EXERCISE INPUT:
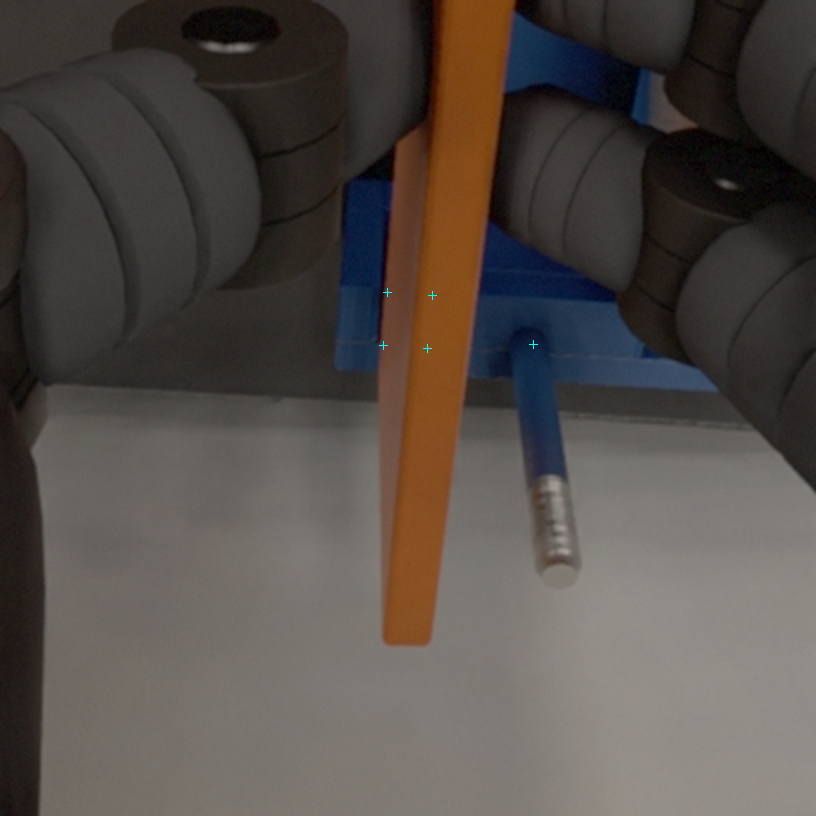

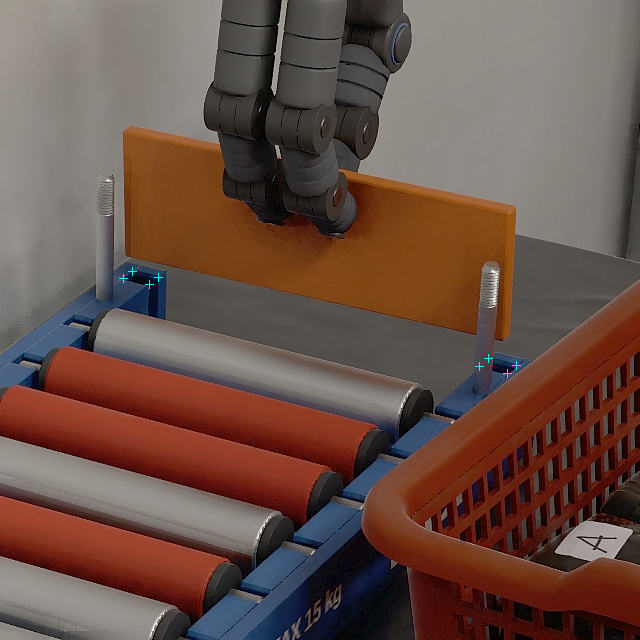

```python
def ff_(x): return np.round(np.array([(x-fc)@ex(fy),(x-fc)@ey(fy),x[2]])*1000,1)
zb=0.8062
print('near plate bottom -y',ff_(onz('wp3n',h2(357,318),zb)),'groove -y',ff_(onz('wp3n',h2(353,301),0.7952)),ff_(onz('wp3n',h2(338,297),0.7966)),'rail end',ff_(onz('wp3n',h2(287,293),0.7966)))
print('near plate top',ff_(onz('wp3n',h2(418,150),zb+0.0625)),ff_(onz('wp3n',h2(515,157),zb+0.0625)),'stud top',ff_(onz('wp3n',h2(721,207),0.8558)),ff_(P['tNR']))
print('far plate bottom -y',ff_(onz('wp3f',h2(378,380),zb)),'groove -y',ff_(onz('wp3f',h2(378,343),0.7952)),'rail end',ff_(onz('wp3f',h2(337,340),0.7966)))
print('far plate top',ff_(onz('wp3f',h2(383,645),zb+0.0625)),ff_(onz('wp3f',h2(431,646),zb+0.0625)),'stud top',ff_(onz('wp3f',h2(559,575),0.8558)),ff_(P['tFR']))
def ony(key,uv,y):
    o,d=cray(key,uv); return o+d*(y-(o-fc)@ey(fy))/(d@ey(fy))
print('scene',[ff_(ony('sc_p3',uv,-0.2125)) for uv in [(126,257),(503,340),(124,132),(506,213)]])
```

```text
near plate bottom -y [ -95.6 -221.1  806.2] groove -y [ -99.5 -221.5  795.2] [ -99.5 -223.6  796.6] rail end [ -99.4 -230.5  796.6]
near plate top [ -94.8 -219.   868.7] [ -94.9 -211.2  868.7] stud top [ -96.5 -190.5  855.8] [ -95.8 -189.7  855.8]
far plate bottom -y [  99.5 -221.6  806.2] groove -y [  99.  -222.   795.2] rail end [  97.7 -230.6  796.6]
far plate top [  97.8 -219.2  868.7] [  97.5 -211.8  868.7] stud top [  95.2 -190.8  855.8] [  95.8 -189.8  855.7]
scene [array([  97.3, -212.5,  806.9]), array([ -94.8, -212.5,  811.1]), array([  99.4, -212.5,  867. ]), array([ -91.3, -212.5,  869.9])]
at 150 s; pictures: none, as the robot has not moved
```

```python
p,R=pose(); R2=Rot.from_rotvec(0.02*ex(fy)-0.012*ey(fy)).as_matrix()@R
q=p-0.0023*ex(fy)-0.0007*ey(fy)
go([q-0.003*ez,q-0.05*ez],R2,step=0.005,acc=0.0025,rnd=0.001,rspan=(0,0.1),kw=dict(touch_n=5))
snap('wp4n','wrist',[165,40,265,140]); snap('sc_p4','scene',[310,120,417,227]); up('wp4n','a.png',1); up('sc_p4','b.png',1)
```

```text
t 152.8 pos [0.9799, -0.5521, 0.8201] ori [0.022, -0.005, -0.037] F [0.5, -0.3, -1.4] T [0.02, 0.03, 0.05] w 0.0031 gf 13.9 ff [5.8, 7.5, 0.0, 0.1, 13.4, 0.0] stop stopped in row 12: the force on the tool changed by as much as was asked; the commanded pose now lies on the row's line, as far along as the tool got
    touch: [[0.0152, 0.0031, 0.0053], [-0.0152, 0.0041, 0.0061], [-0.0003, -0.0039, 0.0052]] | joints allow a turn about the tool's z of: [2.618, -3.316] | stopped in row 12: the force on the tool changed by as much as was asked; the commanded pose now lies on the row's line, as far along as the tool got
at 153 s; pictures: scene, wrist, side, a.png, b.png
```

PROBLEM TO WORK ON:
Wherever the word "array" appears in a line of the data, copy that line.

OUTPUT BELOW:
def ff_(x): return np.round(np.array([(x-fc)@ex(fy),(x-fc)@ey(fy),x[2]])*1000,1)
scene [array([  97.3, -212.5,  806.9]), array([ -94.8, -212.5,  811.1]), array([  99.4, -212.5,  867. ]), array([ -91.3, -212.5,  869.9])]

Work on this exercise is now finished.